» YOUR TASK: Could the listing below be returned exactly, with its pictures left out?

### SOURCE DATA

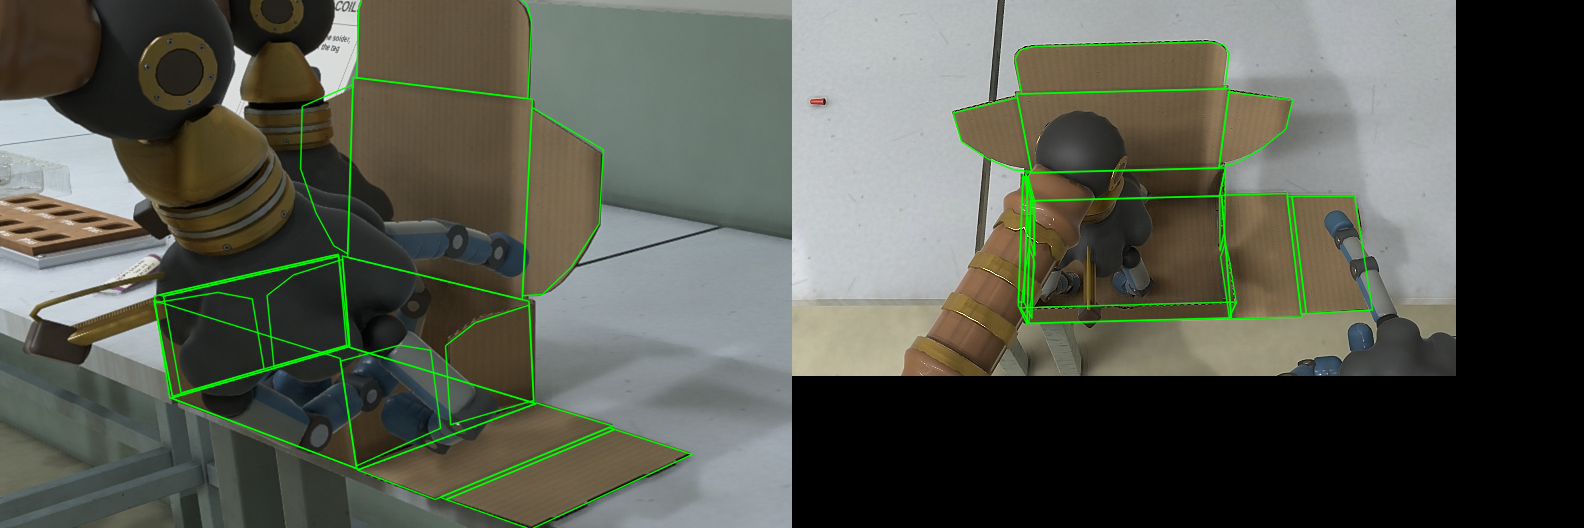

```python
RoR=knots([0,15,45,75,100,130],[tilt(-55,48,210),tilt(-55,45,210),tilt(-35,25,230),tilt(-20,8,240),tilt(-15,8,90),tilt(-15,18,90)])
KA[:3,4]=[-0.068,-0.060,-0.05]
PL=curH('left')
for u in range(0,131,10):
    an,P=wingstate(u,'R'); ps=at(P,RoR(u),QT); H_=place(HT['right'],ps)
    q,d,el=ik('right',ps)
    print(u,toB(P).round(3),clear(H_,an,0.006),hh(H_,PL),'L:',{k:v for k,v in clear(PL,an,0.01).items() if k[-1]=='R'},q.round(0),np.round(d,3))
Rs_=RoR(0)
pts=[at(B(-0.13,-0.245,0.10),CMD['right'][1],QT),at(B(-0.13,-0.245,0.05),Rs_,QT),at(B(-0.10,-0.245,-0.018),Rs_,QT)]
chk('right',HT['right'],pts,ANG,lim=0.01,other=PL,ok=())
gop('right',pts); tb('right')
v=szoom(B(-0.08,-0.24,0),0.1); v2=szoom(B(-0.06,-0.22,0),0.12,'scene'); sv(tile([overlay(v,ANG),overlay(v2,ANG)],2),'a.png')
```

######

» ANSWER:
```python
RoR=knots([0,15,45,75,100,130],[tilt(-55,48,210),tilt(-55,45,210),tilt(-35,25,230),tilt(-20,8,240),tilt(-15,8,90),tilt(-15,18,90)])
KA[:3,4]=[-0.068,-0.060,-0.05]
PL=curH('left')
for u in range(0,131,10):
    an,P=wingstate(u,'R'); ps=at(P,RoR(u),QT); H_=place(HT['right'],ps)
    q,d,el=ik('right',ps)
    print(u,toB(P).round(3),clear(H_,an,0.006),hh(H_,PL),'L:',{k:v for k,v in clear(PL,an,0.01).items() if k[-1]=='R'},q.round(0),np.round(d,3))
Rs_=RoR(0)
pts=[at(B(-0.13,-0.245,0.10),CMD['right'][1],QT),at(B(-0.13,-0.245,0.05),Rs_,QT),at(B(-0.10,-0.245,-0.018),Rs_,QT)]
chk('right',HT['right'],pts,ANG,lim=0.01,other=PL,ok=())
gop('right',pts); tb('right')
v=szoom(B(-0.08,-0.24,0),0.1); v2=szoom(B(-0.06,-0.22,0),0.12,'scene'); sv(tile([overlay(v,ANG),overlay(v2,ANG)],2),'a.png')
```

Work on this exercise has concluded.